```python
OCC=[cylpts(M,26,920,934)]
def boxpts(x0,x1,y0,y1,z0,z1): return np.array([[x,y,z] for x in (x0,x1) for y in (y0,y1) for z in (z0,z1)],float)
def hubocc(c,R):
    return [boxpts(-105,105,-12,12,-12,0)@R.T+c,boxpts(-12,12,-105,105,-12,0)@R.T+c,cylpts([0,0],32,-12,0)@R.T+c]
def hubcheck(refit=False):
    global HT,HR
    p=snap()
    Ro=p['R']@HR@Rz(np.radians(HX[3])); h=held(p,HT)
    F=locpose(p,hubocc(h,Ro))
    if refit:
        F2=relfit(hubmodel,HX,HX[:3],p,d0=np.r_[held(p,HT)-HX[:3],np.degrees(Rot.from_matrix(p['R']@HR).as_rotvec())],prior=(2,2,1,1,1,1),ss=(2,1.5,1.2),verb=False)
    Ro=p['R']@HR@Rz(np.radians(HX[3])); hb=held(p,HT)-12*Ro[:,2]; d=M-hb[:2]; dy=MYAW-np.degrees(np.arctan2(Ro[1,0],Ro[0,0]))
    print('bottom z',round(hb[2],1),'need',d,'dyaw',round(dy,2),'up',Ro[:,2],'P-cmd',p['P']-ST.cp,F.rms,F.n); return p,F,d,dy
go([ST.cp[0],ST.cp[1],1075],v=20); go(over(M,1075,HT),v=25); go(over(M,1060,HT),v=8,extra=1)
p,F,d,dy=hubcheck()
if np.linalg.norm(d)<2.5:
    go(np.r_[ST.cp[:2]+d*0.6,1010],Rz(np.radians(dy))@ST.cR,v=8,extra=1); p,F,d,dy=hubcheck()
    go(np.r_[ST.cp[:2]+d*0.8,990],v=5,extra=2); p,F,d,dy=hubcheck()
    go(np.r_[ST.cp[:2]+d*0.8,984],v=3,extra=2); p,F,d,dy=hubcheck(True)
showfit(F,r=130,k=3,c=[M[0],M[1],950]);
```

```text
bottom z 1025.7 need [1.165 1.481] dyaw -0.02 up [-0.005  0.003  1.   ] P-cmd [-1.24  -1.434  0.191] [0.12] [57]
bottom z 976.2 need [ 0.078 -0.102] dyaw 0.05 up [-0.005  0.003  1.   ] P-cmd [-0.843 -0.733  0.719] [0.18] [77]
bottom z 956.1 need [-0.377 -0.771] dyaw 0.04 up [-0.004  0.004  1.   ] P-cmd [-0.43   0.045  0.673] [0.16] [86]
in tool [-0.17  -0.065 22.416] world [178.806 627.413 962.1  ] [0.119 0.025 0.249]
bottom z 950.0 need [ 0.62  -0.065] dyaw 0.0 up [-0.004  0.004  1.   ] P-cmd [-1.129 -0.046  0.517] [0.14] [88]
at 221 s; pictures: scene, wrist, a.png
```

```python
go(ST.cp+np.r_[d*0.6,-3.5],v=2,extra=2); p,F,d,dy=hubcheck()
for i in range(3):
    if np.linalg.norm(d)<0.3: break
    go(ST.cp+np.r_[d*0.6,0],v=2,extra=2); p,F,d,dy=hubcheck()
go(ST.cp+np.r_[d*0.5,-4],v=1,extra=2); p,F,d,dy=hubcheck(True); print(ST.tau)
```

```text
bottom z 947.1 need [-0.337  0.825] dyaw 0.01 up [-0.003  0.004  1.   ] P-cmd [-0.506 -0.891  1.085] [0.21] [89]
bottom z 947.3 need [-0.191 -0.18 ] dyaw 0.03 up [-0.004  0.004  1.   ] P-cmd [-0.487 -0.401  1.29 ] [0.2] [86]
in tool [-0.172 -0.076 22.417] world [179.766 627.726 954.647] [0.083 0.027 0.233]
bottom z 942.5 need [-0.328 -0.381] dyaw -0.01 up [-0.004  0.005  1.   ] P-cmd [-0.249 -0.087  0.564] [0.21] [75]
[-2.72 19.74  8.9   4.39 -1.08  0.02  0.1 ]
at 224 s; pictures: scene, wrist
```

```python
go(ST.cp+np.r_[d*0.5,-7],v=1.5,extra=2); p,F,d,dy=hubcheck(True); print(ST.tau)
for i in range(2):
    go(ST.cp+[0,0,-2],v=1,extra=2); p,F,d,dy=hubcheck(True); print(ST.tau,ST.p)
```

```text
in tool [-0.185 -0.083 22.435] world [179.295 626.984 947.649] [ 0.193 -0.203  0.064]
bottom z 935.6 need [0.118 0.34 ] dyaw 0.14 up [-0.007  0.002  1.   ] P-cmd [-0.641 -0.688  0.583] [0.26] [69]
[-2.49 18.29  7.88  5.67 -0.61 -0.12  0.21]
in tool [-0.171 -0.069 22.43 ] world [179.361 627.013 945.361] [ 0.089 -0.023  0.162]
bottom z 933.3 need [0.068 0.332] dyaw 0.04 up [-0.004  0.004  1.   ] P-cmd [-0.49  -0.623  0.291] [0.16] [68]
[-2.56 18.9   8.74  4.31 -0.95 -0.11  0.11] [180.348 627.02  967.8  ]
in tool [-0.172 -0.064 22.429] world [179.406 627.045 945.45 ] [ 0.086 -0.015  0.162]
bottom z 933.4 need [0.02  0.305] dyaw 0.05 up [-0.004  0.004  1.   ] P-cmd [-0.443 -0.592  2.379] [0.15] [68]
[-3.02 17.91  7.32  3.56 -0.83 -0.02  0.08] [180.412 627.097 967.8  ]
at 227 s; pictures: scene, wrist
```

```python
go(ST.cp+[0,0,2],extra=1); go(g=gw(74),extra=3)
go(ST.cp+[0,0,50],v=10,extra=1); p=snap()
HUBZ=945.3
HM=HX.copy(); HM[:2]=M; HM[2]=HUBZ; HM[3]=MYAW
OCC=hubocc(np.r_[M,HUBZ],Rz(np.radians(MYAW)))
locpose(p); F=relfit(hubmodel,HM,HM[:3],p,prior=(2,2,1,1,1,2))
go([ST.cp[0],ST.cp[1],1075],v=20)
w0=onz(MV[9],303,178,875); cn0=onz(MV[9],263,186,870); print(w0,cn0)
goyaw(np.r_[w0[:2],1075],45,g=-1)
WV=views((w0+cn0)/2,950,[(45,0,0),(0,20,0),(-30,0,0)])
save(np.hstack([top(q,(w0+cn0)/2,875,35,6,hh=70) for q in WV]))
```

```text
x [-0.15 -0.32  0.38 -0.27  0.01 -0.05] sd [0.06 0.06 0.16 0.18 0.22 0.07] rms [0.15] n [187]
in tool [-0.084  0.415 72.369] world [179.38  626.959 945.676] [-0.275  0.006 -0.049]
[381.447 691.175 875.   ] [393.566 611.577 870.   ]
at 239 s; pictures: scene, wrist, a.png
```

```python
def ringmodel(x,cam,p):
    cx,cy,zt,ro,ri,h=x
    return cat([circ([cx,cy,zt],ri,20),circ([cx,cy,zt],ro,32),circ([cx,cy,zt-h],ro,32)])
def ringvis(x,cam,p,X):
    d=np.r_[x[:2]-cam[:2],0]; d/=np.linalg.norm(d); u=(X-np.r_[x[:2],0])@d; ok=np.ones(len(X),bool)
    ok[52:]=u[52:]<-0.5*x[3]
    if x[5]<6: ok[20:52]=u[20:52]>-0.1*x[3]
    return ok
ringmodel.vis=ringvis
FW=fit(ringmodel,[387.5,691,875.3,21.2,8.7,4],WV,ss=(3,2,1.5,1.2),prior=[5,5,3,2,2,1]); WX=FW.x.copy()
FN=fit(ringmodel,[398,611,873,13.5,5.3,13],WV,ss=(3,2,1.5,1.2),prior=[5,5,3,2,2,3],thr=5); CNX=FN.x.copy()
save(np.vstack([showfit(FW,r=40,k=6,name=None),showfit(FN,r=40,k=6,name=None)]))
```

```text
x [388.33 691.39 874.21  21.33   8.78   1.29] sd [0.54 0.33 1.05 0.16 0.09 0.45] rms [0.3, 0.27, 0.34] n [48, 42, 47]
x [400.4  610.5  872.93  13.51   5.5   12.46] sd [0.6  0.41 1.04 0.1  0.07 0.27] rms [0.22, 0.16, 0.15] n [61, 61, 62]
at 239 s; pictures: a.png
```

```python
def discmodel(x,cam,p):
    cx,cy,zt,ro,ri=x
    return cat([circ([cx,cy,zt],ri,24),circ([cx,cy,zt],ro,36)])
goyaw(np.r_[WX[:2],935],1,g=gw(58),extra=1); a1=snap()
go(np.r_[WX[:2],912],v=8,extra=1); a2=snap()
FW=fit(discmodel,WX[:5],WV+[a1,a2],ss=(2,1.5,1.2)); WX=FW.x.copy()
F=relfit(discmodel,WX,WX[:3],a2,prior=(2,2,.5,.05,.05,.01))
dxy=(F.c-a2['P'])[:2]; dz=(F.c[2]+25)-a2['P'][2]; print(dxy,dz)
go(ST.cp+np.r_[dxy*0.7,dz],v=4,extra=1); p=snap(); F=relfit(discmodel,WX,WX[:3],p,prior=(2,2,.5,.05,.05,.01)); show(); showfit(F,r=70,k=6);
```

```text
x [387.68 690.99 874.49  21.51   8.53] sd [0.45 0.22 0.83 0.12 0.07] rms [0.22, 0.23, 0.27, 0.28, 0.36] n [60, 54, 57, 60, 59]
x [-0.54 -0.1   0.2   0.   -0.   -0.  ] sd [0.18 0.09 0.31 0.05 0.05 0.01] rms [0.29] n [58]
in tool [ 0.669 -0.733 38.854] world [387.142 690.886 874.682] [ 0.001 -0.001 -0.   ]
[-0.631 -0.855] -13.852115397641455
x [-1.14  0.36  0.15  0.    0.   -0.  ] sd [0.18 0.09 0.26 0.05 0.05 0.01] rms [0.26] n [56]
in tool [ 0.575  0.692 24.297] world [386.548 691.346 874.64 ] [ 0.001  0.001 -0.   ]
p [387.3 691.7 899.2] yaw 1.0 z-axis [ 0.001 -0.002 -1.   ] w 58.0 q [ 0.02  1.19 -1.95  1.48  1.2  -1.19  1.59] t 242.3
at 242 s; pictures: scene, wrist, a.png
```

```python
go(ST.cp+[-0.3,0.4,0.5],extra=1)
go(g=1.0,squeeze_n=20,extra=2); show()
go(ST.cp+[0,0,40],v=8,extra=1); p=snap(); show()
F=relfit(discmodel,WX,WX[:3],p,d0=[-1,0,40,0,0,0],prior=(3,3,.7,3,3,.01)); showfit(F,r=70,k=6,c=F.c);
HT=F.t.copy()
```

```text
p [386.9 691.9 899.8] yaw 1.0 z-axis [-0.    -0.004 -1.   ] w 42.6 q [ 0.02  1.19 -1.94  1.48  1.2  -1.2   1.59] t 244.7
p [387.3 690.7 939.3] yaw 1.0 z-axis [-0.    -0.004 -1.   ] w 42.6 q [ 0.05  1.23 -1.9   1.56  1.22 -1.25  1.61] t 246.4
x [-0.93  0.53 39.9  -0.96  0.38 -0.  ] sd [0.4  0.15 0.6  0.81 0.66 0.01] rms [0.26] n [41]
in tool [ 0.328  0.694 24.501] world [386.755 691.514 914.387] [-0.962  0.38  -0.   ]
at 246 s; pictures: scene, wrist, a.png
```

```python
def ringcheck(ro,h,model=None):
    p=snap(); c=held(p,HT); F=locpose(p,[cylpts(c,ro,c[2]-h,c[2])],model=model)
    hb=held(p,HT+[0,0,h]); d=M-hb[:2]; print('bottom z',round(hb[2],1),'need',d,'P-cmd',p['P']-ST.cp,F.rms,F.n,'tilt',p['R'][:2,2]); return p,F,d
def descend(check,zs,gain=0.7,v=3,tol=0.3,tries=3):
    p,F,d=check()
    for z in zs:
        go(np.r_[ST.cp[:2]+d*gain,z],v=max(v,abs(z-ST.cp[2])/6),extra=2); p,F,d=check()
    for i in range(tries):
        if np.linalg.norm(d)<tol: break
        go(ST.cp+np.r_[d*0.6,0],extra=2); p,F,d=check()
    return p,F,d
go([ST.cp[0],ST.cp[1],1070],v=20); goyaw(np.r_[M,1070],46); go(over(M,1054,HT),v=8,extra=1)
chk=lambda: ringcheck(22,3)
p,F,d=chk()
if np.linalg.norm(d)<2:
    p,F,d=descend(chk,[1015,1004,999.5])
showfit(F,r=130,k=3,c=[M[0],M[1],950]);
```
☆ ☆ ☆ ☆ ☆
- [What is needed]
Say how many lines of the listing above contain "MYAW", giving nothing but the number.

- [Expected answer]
3